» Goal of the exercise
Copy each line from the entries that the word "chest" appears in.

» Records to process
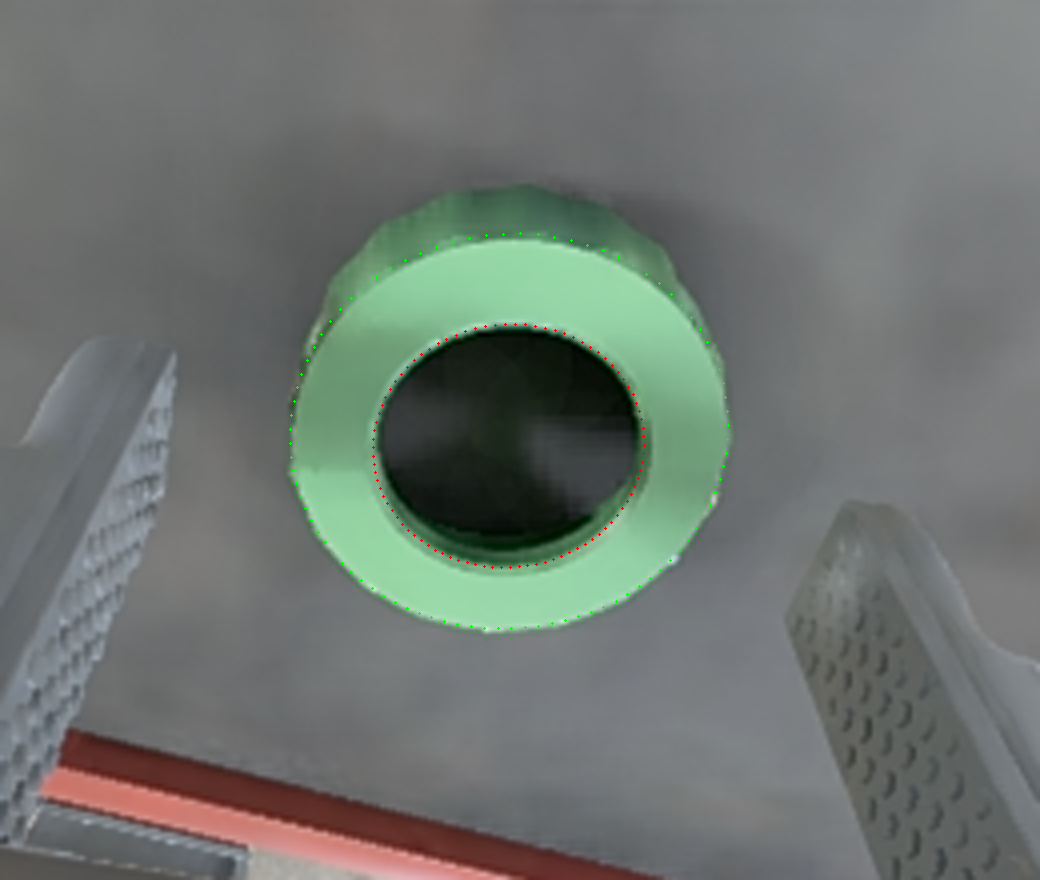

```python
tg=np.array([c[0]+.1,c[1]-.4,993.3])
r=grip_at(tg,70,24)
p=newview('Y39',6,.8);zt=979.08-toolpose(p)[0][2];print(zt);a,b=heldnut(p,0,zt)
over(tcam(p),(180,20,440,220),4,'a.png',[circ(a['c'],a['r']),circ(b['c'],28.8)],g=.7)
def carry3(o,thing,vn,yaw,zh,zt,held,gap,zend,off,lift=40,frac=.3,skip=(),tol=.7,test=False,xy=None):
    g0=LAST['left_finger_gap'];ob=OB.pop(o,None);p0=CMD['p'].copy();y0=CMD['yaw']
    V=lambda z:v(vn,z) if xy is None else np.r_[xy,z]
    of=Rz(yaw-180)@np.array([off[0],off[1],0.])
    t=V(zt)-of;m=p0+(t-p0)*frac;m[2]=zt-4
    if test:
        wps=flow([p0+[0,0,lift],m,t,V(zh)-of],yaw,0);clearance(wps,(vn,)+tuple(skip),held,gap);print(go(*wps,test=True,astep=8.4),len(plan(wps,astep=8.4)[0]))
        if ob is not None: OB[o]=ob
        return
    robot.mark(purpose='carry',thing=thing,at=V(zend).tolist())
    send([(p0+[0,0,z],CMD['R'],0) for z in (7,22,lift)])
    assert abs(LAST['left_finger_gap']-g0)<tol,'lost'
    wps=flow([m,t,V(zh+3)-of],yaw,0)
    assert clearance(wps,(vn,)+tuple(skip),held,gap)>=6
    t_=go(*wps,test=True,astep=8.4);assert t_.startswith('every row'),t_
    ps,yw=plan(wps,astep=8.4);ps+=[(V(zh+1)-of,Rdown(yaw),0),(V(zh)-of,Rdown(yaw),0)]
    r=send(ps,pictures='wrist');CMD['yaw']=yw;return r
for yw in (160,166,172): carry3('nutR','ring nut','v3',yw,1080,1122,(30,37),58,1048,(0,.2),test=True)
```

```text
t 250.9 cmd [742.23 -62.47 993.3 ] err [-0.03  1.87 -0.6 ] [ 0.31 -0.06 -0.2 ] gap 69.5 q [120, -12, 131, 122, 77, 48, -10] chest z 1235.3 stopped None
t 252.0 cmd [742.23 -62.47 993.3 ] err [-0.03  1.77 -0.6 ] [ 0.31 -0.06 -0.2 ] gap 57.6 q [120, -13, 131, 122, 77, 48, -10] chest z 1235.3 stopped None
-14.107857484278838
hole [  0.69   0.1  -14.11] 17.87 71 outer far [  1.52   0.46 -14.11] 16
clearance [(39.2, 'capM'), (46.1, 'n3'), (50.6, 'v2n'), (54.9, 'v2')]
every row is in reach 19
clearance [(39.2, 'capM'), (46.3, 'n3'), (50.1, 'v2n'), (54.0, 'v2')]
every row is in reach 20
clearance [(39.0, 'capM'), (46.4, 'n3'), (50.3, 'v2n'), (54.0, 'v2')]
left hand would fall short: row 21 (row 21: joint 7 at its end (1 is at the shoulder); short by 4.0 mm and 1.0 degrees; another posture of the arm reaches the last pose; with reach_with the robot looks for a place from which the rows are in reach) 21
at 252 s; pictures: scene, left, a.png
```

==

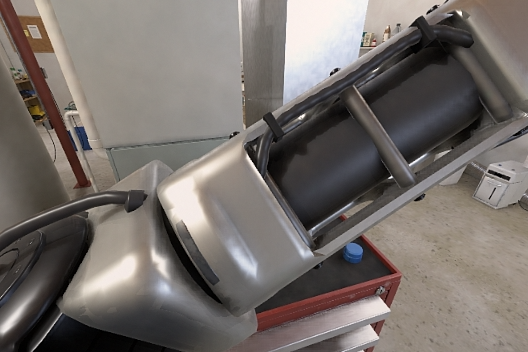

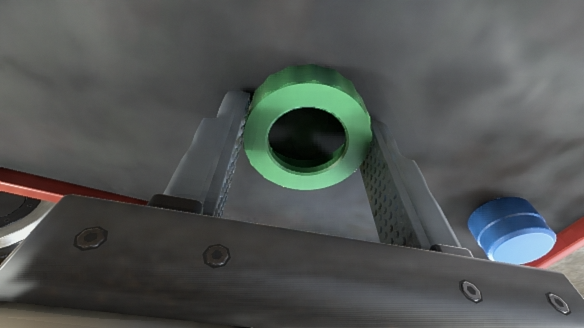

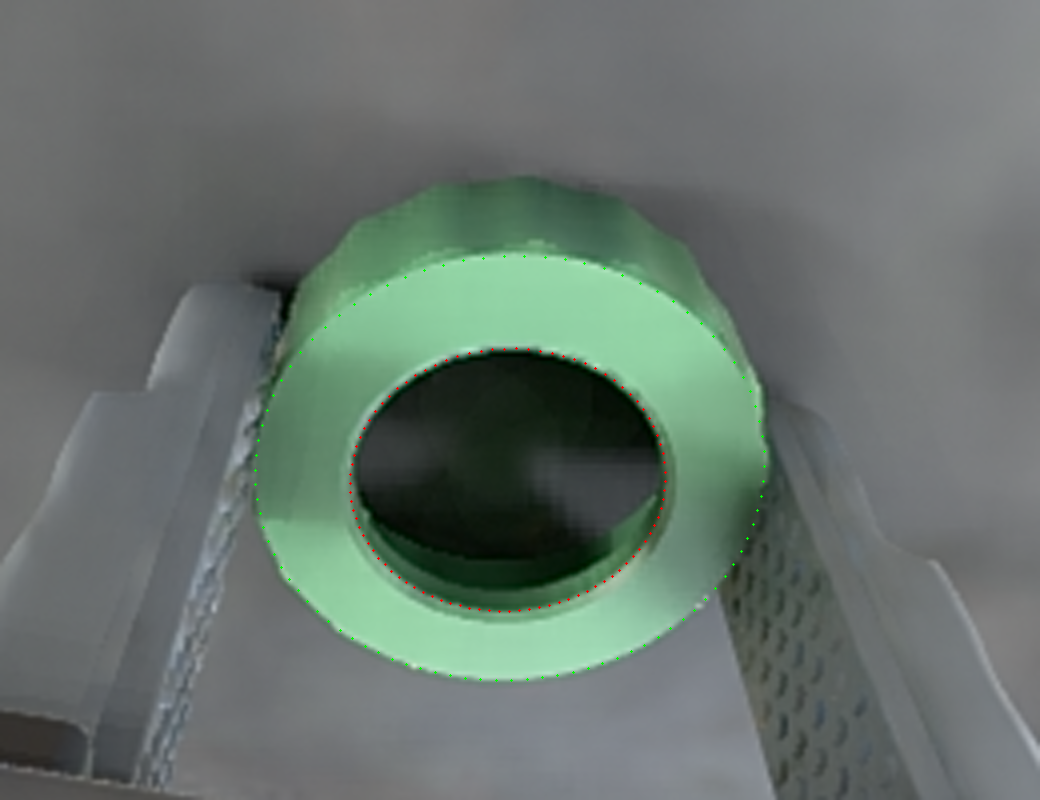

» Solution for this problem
t 250.9 cmd [742.23 -62.47 993.3 ] err [-0.03  1.87 -0.6 ] [ 0.31 -0.06 -0.2 ] gap 69.5 q [120, -12, 131, 122, 77, 48, -10] chest z 1235.3 stopped None
t 252.0 cmd [742.23 -62.47 993.3 ] err [-0.03  1.77 -0.6 ] [ 0.31 -0.06 -0.2 ] gap 57.6 q [120, -13, 131, 122, 77, 48, -10] chest z 1235.3 stopped None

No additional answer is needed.